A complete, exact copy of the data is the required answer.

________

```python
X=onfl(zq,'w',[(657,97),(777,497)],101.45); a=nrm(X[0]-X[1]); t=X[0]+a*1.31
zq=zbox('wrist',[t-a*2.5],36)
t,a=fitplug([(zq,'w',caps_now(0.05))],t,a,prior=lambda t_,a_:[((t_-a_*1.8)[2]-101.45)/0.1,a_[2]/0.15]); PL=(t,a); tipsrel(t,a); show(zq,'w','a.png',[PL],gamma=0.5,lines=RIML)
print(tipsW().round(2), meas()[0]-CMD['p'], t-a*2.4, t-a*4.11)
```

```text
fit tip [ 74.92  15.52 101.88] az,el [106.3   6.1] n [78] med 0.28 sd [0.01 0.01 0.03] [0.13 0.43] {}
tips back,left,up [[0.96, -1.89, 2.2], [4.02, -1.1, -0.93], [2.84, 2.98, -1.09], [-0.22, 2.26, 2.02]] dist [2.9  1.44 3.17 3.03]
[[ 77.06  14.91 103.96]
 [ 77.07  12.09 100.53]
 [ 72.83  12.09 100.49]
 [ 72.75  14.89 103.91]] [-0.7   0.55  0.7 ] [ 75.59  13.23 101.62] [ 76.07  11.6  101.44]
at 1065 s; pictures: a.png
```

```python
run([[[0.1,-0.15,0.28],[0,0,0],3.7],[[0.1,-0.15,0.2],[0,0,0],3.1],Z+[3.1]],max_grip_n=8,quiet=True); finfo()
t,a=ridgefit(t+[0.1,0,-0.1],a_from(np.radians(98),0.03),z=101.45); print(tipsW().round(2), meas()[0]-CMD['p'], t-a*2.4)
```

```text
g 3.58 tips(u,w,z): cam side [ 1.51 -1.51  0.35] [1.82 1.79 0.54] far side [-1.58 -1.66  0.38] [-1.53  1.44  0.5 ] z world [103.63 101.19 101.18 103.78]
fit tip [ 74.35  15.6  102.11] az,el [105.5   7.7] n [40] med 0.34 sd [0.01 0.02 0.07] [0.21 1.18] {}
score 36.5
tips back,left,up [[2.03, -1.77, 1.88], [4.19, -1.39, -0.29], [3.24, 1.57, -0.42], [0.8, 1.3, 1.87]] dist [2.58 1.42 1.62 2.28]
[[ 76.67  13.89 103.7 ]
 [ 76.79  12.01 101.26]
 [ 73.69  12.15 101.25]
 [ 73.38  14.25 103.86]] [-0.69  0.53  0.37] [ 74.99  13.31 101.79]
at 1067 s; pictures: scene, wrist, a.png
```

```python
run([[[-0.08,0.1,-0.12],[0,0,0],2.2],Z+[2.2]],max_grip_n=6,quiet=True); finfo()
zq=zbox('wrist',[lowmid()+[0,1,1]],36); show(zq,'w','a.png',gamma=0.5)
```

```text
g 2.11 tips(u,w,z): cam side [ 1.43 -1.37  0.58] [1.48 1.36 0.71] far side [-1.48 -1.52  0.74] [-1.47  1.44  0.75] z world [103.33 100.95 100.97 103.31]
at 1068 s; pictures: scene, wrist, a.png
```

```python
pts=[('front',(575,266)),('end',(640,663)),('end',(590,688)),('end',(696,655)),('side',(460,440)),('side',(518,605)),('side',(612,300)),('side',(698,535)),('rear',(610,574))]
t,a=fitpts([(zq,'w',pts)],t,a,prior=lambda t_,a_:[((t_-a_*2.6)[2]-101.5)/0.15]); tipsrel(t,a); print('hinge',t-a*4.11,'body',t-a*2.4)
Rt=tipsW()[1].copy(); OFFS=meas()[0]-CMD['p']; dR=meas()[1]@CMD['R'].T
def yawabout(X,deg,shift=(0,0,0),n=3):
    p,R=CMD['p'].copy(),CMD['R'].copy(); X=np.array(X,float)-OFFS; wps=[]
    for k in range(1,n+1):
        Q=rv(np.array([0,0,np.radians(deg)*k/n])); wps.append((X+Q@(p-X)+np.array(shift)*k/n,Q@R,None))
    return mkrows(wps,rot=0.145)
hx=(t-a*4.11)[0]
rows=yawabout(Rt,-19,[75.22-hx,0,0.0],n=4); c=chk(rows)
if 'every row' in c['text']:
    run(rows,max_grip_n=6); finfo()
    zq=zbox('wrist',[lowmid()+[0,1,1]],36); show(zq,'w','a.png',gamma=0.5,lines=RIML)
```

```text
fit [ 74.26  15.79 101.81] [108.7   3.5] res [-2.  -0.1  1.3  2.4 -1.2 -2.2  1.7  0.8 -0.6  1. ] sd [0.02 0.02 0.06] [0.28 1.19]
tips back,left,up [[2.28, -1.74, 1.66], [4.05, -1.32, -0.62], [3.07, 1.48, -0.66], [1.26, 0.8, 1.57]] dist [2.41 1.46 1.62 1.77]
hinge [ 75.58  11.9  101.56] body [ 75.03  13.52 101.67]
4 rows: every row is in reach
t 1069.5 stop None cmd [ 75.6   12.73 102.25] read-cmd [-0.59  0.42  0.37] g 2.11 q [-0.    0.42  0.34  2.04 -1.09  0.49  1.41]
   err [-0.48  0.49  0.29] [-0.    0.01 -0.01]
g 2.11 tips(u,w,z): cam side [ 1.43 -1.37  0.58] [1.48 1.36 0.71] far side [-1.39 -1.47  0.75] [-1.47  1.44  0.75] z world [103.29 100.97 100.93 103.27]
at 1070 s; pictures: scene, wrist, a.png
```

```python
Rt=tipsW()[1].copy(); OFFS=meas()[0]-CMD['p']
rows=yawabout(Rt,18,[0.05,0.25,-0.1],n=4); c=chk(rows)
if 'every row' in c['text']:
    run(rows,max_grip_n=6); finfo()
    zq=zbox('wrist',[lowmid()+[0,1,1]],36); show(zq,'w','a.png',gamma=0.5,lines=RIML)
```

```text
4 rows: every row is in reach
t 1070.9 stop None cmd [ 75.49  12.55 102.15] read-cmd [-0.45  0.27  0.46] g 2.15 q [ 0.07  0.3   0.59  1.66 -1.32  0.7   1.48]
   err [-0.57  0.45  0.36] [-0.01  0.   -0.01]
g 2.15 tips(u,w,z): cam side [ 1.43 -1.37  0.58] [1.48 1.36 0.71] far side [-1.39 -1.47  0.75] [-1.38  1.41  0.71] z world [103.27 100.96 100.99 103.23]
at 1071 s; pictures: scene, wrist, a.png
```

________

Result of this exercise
```python
X=onfl(zq,'w',[(657,97),(777,497)],101.45); a=nrm(X[0]-X[1]); t=X[0]+a*1.31
zq=zbox('wrist',[t-a*2.5],36)
t,a=fitplug([(zq,'w',caps_now(0.05))],t,a,prior=lambda t_,a_:[((t_-a_*1.8)[2]-101.45)/0.1,a_[2]/0.15]); PL=(t,a); tipsrel(t,a); show(zq,'w','a.png',[PL],gamma=0.5,lines=RIML)
print(tipsW().round(2), meas()[0]-CMD['p'], t-a*2.4, t-a*4.11)
```

```text
fit tip [ 74.92  15.52 101.88] az,el [106.3   6.1] n [78] med 0.28 sd [0.01 0.01 0.03] [0.13 0.43] {}
tips back,left,up [[0.96, -1.89, 2.2], [4.02, -1.1, -0.93], [2.84, 2.98, -1.09], [-0.22, 2.26, 2.02]] dist [2.9  1.44 3.17 3.03]
[[ 77.06  14.91 103.96]
 [ 77.07  12.09 100.53]
 [ 72.83  12.09 100.49]
 [ 72.75  14.89 103.91]] [-0.7   0.55  0.7 ] [ 75.59  13.23 101.62] [ 76.07  11.6  101.44]
at 1065 s; pictures: a.png
```

```python
run([[[0.1,-0.15,0.28],[0,0,0],3.7],[[0.1,-0.15,0.2],[0,0,0],3.1],Z+[3.1]],max_grip_n=8,quiet=True); finfo()
t,a=ridgefit(t+[0.1,0,-0.1],a_from(np.radians(98),0.03),z=101.45); print(tipsW().round(2), meas()[0]-CMD['p'], t-a*2.4)
```

```text
g 3.58 tips(u,w,z): cam side [ 1.51 -1.51  0.35] [1.82 1.79 0.54] far side [-1.58 -1.66  0.38] [-1.53  1.44  0.5 ] z world [103.63 101.19 101.18 103.78]
fit tip [ 74.35  15.6  102.11] az,el [105.5   7.7] n [40] med 0.34 sd [0.01 0.02 0.07] [0.21 1.18] {}
score 36.5
tips back,left,up [[2.03, -1.77, 1.88], [4.19, -1.39, -0.29], [3.24, 1.57, -0.42], [0.8, 1.3, 1.87]] dist [2.58 1.42 1.62 2.28]
[[ 76.67  13.89 103.7 ]
 [ 76.79  12.01 101.26]
 [ 73.69  12.15 101.25]
 [ 73.38  14.25 103.86]] [-0.69  0.53  0.37] [ 74.99  13.31 101.79]
at 1067 s; pictures: scene, wrist, a.png
```

```python
run([[[-0.08,0.1,-0.12],[0,0,0],2.2],Z+[2.2]],max_grip_n=6,quiet=True); finfo()
zq=zbox('wrist',[lowmid()+[0,1,1]],36); show(zq,'w','a.png',gamma=0.5)
```

```text
g 2.11 tips(u,w,z): cam side [ 1.43 -1.37  0.58] [1.48 1.36 0.71] far side [-1.48 -1.52  0.74] [-1.47  1.44  0.75] z world [103.33 100.95 100.97 103.31]
at 1068 s; pictures: scene, wrist, a.png
```

```python
pts=[('front',(575,266)),('end',(640,663)),('end',(590,688)),('end',(696,655)),('side',(460,440)),('side',(518,605)),('side',(612,300)),('side',(698,535)),('rear',(610,574))]
t,a=fitpts([(zq,'w',pts)],t,a,prior=lambda t_,a_:[((t_-a_*2.6)[2]-101.5)/0.15]); tipsrel(t,a); print('hinge',t-a*4.11,'body',t-a*2.4)
Rt=tipsW()[1].copy(); OFFS=meas()[0]-CMD['p']; dR=meas()[1]@CMD['R'].T
def yawabout(X,deg,shift=(0,0,0),n=3):
    p,R=CMD['p'].copy(),CMD['R'].copy(); X=np.array(X,float)-OFFS; wps=[]
    for k in range(1,n+1):
        Q=rv(np.array([0,0,np.radians(deg)*k/n])); wps.append((X+Q@(p-X)+np.array(shift)*k/n,Q@R,None))
    return mkrows(wps,rot=0.145)
hx=(t-a*4.11)[0]
rows=yawabout(Rt,-19,[75.22-hx,0,0.0],n=4); c=chk(rows)
if 'every row' in c['text']:
    run(rows,max_grip_n=6); finfo()
    zq=zbox('wrist',[lowmid()+[0,1,1]],36); show(zq,'w','a.png',gamma=0.5,lines=RIML)
```

```text
fit [ 74.26  15.79 101.81] [108.7   3.5] res [-2.  -0.1  1.3  2.4 -1.2 -2.2  1.7  0.8 -0.6  1. ] sd [0.02 0.02 0.06] [0.28 1.19]
tips back,left,up [[2.28, -1.74, 1.66], [4.05, -1.32, -0.62], [3.07, 1.48, -0.66], [1.26, 0.8, 1.57]] dist [2.41 1.46 1.62 1.77]
hinge [ 75.58  11.9  101.56] body [ 75.03  13.52 101.67]
4 rows: every row is in reach
t 1069.5 stop None cmd [ 75.6   12.73 102.25] read-cmd [-0.59  0.42  0.37] g 2.11 q [-0.    0.42  0.34  2.04 -1.09  0.49  1.41]
   err [-0.48  0.49  0.29] [-0.    0.01 -0.01]
g 2.11 tips(u,w,z): cam side [ 1.43 -1.37  0.58] [1.48 1.36 0.71] far side [-1.39 -1.47  0.75] [-1.47  1.44  0.75] z world [103.29 100.97 100.93 103.27]
at 1070 s; pictures: scene, wrist, a.png
```

```python
Rt=tipsW()[1].copy(); OFFS=meas()[0]-CMD['p']
rows=yawabout(Rt,18,[0.05,0.25,-0.1],n=4); c=chk(rows)
if 'every row' in c['text']:
    run(rows,max_grip_n=6); finfo()
    zq=zbox('wrist',[lowmid()+[0,1,1]],36); show(zq,'w','a.png',gamma=0.5,lines=RIML)
```

```text
4 rows: every row is in reach
t 1070.9 stop None cmd [ 75.49  12.55 102.15] read-cmd [-0.45  0.27  0.46] g 2.15 q [ 0.07  0.3   0.59  1.66 -1.32  0.7   1.48]
   err [-0.57  0.45  0.36] [-0.01  0.   -0.01]
g 2.15 tips(u,w,z): cam side [ 1.43 -1.37  0.58] [1.48 1.36 0.71] far side [-1.39 -1.47  0.75] [-1.38  1.41  0.71] z world [103.27 100.96 100.99 103.23]
at 1071 s; pictures: scene, wrist, a.png
```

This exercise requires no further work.